The film opens with a brief bit of narration by the title character (Amanda Seyfried), a high-priced escort working a wealthy area in downtown Toronto. She describes how she makes fantasies come true by becoming in essence whatever is wanted - not just in appearance, but in personality and character. We quickly shift to Catherine Stewart (Julianne Moore), a gynecologist with an office in the same area, watching Chloe get into a car. Stewart has a husband, David (Liam Neeson), a music professor and pretty serious flirt, and it's David's birthday and Catherine has a big surprise party planned for him. But David is flying home from New York and misses his flight, which upsets Catherine and also sets her radar off. A quick spy of a message left on his phone leads her to wondering if he's having an affair, and it doesn't help matters any that their teenage son Michael (Max Thieriot) is also getting more action than she is, bringing a girl home to sleep over without his mother knowing about it.
So Catherine wants to make sure about her suspicions before confronting David, and decides to get someone to seduce him, finding Chloe at the bar in the hotel near her office. They had earlier met in a ladies' room at an expensive restaurant, with Chloe dropping a comb for Catherine to pick up - and Chloe thinks that it's Catherine she's supposed to service at first. Or does she? The major element in CHLOE the film that remains mysterious and "Egoyanesque" is that we are never - even at the dramatic ending - entirely clear about Chloe the character's motivations or honesty. She agrees to seduce David - but she then goes farther than Catherine wants. She calls Catherine at odd times; she finds Michael and follows him; and she takes advantage of Catherine's own loneliness and isolation and eventually seduces her as well. But what she doesn't seem to realize - and perhaps Catherine herself doesn't realize for a time - is that Chloe isn't her fantasy; her husband is - and she acts that out through Chloe as her way of being closer to the man she's estranged from. But at this point Chloe has allowed the fantasy to take her over as well, and unlike Catherine, who eventually is able to confront David and start to understand what's really going on, she seems to have no-one, and nothing to ground her, and starts to spin far out of control.

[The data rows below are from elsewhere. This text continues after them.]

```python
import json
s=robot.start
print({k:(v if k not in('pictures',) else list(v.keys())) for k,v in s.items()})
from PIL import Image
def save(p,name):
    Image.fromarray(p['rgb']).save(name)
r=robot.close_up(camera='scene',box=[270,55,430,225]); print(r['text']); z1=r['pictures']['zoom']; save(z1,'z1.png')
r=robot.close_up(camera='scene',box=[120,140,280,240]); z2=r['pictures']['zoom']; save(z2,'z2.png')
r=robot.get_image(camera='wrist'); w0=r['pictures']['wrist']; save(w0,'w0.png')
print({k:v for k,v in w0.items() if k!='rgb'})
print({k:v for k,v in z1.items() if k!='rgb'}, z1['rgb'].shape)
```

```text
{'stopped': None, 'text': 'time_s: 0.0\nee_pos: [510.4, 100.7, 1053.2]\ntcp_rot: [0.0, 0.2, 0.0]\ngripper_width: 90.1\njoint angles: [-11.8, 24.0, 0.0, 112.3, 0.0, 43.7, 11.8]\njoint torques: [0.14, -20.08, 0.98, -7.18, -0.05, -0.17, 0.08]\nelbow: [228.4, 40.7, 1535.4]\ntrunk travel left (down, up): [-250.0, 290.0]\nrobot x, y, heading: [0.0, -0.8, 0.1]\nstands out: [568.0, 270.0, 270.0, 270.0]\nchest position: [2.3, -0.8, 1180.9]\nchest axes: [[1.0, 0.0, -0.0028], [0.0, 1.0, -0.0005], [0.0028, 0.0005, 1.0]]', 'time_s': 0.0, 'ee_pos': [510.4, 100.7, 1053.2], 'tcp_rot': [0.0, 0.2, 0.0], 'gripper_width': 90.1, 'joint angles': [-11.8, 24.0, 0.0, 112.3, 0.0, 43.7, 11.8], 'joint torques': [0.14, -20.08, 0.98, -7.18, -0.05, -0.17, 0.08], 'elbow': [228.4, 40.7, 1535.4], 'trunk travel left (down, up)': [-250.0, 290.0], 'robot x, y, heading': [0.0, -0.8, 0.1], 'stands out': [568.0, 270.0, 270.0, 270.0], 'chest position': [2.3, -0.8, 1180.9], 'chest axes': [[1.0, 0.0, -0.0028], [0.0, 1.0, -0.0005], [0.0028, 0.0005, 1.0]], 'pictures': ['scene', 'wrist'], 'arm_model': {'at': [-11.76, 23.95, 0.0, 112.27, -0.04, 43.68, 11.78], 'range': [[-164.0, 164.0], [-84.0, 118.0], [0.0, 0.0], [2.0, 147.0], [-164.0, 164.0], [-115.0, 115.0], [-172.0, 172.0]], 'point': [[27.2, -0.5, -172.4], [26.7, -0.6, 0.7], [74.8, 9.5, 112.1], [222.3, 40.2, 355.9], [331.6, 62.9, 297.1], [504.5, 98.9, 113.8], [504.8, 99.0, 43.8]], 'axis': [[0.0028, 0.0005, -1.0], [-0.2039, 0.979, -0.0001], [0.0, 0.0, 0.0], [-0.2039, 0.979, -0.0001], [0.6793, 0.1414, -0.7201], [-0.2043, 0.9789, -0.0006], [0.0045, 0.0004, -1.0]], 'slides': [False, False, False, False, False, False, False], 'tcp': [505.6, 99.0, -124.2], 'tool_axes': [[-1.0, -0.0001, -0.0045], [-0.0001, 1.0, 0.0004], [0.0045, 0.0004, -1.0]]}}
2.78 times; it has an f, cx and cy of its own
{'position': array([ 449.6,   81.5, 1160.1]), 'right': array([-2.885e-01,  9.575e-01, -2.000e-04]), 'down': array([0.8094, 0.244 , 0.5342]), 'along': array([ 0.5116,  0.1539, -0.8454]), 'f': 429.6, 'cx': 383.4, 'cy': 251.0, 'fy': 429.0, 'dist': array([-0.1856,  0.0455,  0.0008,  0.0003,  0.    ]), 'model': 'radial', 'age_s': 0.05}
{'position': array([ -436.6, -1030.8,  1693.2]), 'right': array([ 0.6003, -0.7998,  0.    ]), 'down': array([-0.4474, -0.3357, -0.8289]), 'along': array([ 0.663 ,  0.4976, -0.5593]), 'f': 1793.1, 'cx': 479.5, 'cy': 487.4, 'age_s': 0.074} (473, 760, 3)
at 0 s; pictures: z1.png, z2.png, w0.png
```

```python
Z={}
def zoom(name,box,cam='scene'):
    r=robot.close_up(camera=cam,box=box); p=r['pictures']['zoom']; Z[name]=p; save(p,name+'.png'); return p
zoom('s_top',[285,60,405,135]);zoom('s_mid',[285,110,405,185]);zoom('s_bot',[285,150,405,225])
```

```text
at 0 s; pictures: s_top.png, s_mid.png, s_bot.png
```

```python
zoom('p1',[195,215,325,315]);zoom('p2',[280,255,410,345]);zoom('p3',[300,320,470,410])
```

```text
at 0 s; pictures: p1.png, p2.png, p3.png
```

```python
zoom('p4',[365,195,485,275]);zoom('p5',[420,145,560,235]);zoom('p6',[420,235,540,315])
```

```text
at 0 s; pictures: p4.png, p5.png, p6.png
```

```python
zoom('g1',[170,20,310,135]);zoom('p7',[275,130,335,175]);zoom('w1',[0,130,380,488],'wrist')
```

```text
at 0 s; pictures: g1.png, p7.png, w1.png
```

The critic Jonathan Rosenbaum wrote a short piece about this on his website - the only criticism of the film I've read - and mentioned that many other critics had, he felt, misinterpreted the film and didn't get what it is really about, which is a woman's midlife crisis. I have to say that anybody who can't see how that is the subject of this film probably shouldn't be a professional film critic; it's obvious within the first ten minutes and remains the central issue of the film throughout. I suppose it would be easy to call it an inversion of FATAL ATTRACTION, and certainly there are some points in common with that film and other "erotic thrillers" that tend to be about men who stray and the consequences they face; but CHLOE, apart from an ending that I thought was needlessly obvious and predestined, is much more concerned with exploring the inner reality of it's protagonist's mind - much more interested in getting at how the accumulation of years of work and neglect of a love life can lead to this place where one party would suspect the other, without really trying to understand either why the other might stray - or why she might think he would. In the end it's a fine examination of suppressed emotions and sexuality that ends up concluding that men and women are not all that different when it comes to such things - not nearly as different as they think they are; and the fact that we still think we're so different is half the problem.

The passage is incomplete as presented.